KMT2A-CBL fusion gene in the first reported case of T-cell acute lymphoblastic leukemia associated with Wiedemann-Steiner syndrome

Abstract

Wiedemann-Steiner syndrome (WSS) is a congenital malformation syndrome characterized by intellectual disability, developmental delay, and distinctive facial features, caused by germline mutations in the KMT2A gene. Despite the key role of KMT2A in hematopoiesis, leukemia has not been previously reported in WSS patients. This report presents the first documented case of acute lymphoblastic leukemia (ALL) in a WSS patient. A 16-year-old boy with developmental delay, distinct facial features, and genital abnormalities was diagnosed with WSS following the identification of a heterozygous frameshift mutation in KMT2A. At age 17, he developed T-cell ALL harboring the KMT2A-CBL fusion gene, of which only nine cases have been reported so far. cDNA sequence analysis of the KMT2A-CBL transcript at the site of the germline KMT2A pathogenic variant revealed a wild-type sequence, indicating that the KMT2A-CBL fusion occurred on the wild-type allele.
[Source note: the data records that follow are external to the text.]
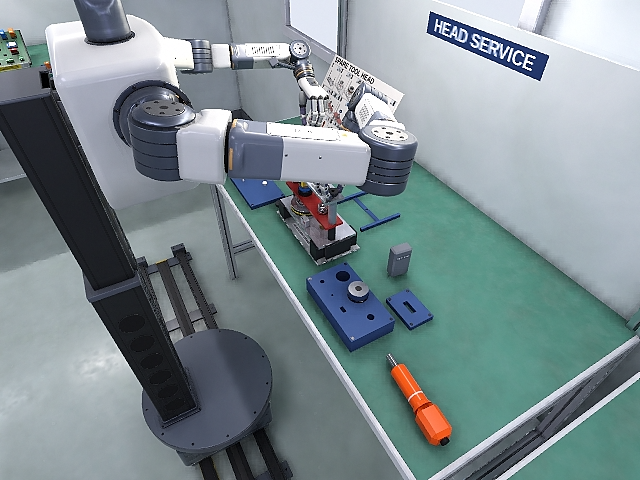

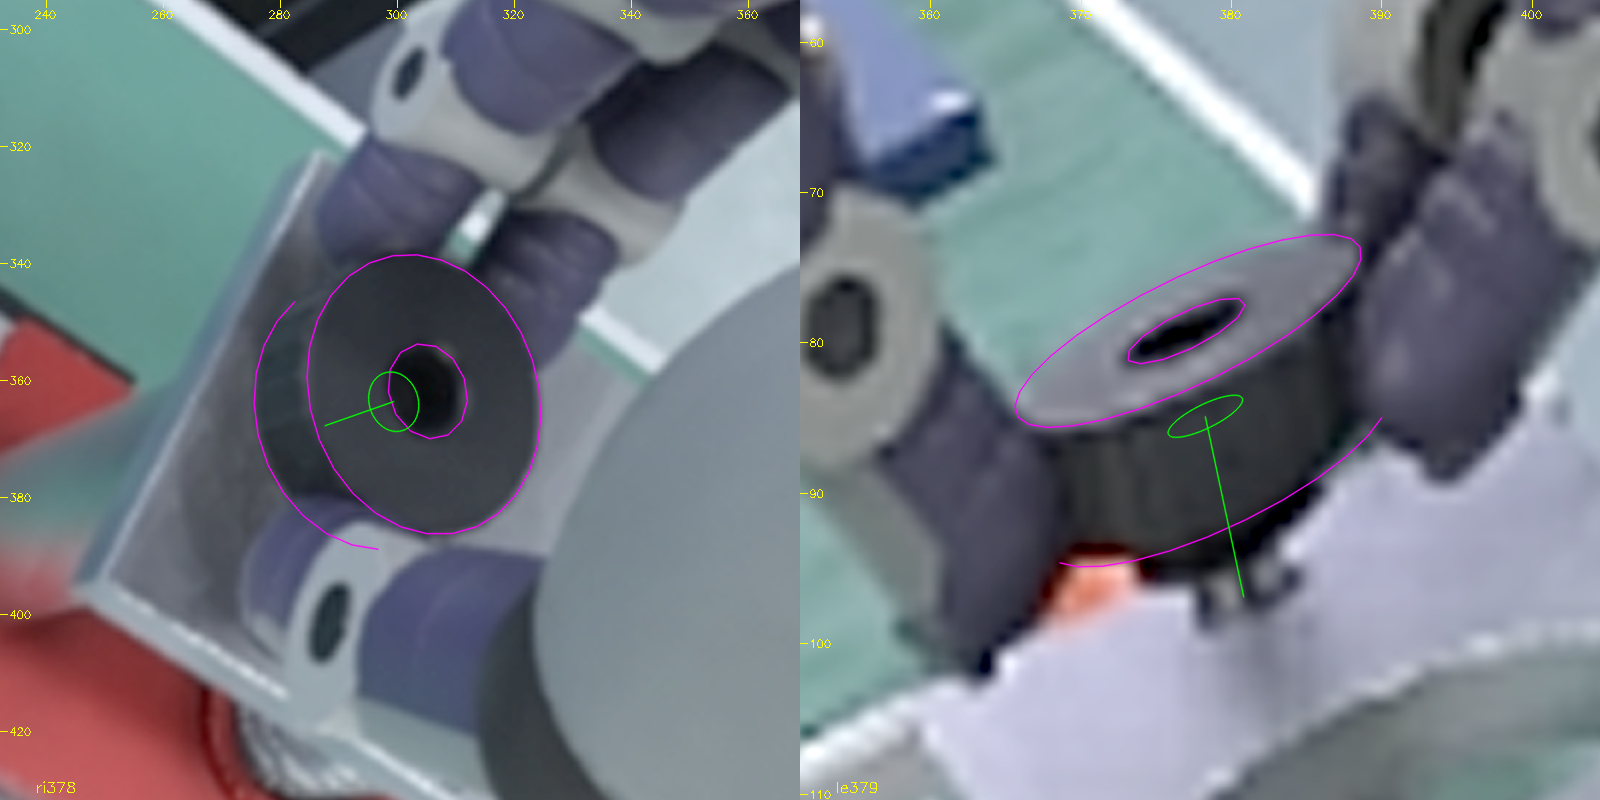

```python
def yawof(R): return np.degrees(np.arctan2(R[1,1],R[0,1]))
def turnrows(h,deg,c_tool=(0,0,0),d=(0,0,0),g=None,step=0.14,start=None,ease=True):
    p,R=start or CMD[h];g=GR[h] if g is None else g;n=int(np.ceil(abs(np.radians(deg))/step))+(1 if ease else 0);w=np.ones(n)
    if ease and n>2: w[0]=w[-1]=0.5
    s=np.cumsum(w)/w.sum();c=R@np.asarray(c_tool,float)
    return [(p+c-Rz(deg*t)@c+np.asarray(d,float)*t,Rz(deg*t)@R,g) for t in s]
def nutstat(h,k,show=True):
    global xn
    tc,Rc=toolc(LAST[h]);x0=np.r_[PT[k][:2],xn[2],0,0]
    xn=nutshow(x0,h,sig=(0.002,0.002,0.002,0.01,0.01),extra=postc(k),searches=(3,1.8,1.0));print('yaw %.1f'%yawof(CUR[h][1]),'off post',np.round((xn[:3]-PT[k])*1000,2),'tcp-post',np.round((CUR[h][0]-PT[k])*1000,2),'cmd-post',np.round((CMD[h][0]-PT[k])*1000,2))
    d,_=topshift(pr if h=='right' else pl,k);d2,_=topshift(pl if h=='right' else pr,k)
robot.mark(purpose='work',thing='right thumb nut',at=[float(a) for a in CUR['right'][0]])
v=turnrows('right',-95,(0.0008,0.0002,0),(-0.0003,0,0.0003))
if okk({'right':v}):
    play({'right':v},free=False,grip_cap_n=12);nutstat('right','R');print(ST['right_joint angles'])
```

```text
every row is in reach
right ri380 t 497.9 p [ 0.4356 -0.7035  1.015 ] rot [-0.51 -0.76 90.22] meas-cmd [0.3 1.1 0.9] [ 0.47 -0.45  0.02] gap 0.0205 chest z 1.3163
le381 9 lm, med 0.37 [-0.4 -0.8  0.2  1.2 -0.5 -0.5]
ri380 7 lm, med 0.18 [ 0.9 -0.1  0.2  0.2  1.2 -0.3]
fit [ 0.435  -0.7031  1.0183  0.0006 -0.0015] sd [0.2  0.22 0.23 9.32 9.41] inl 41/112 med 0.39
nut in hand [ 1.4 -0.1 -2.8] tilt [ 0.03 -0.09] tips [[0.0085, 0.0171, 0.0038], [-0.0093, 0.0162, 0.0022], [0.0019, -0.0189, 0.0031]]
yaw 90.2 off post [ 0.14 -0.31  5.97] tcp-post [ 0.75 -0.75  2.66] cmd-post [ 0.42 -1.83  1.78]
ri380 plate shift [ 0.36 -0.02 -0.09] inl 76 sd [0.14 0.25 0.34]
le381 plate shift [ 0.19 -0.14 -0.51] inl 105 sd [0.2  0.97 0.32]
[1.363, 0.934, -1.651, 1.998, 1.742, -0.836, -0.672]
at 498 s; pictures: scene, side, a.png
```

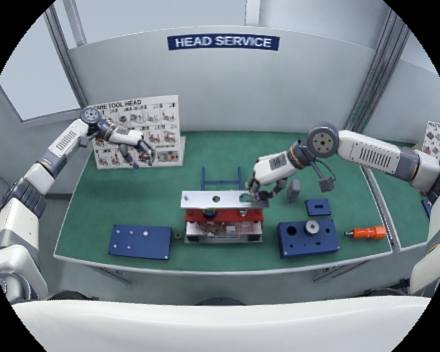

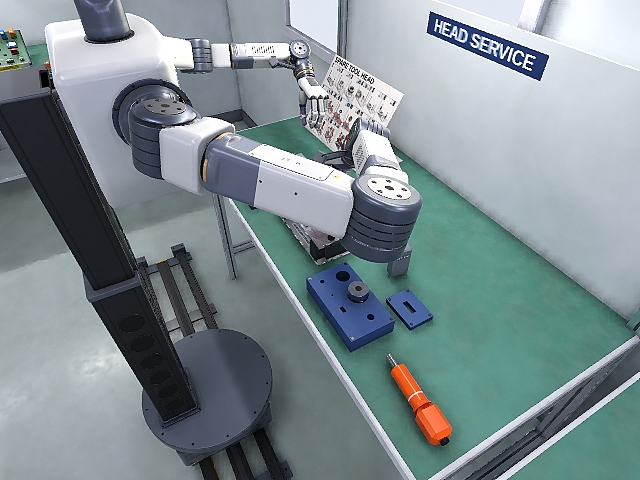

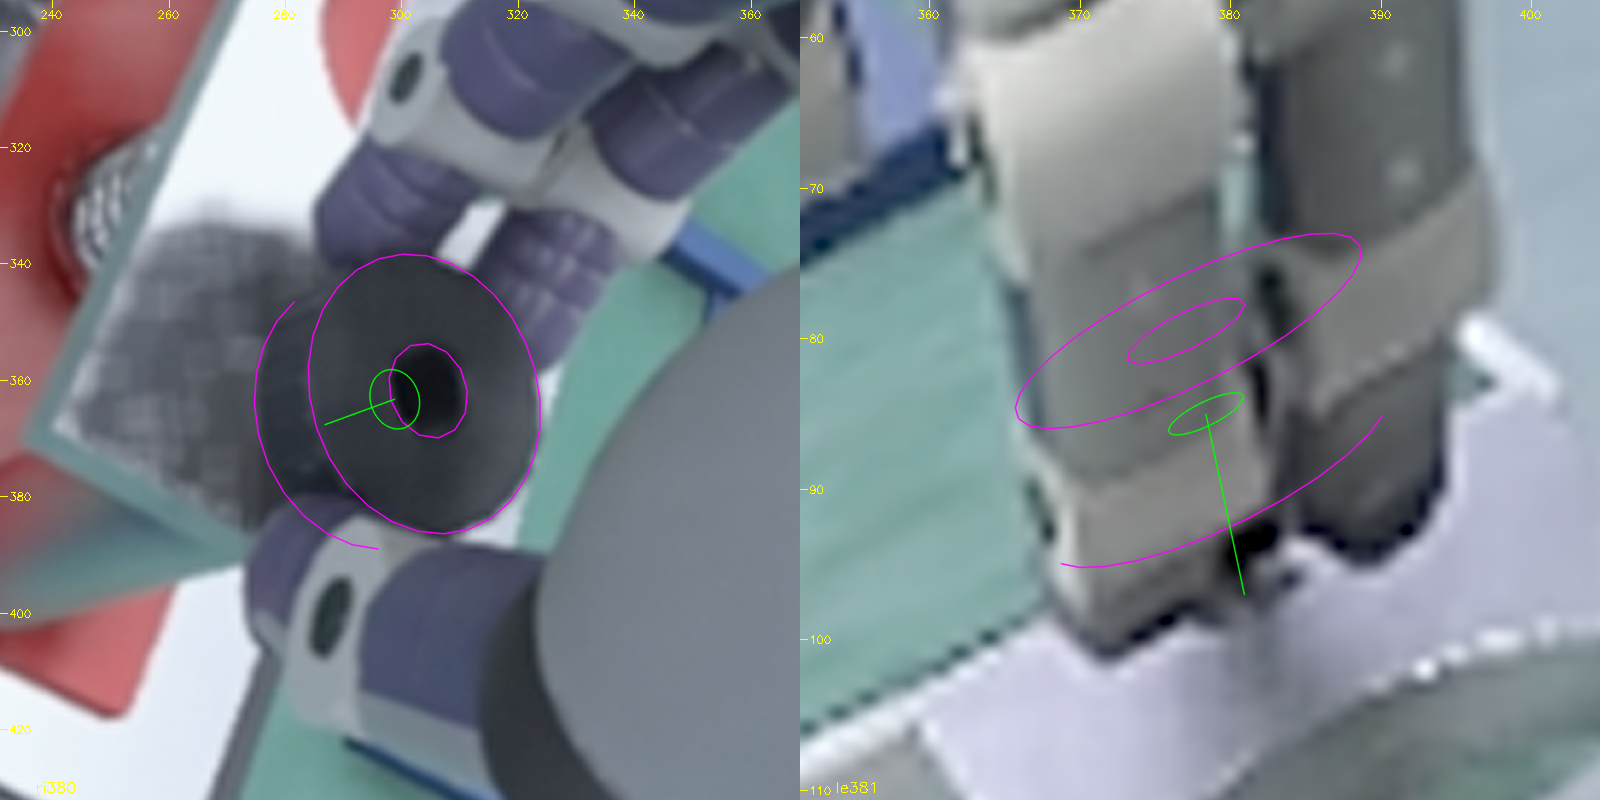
While this observation suggests a potential cooperative role of the KMT2A-CBL chimeric gene and the germline KMT2A pathogenic mutation in leukemogenesis, the rarity of leukemia in WSS underscores the need for cautious interpretation. This case provides preliminary insights into a possible mechanism of leukemogenesis in WSS, but further studies are required to clarify the relationship between WSS and ALL.

Keywords: KMT2A-CB; Acute lymphoblastic leukemia; Wiedemann-Steiner syndrome.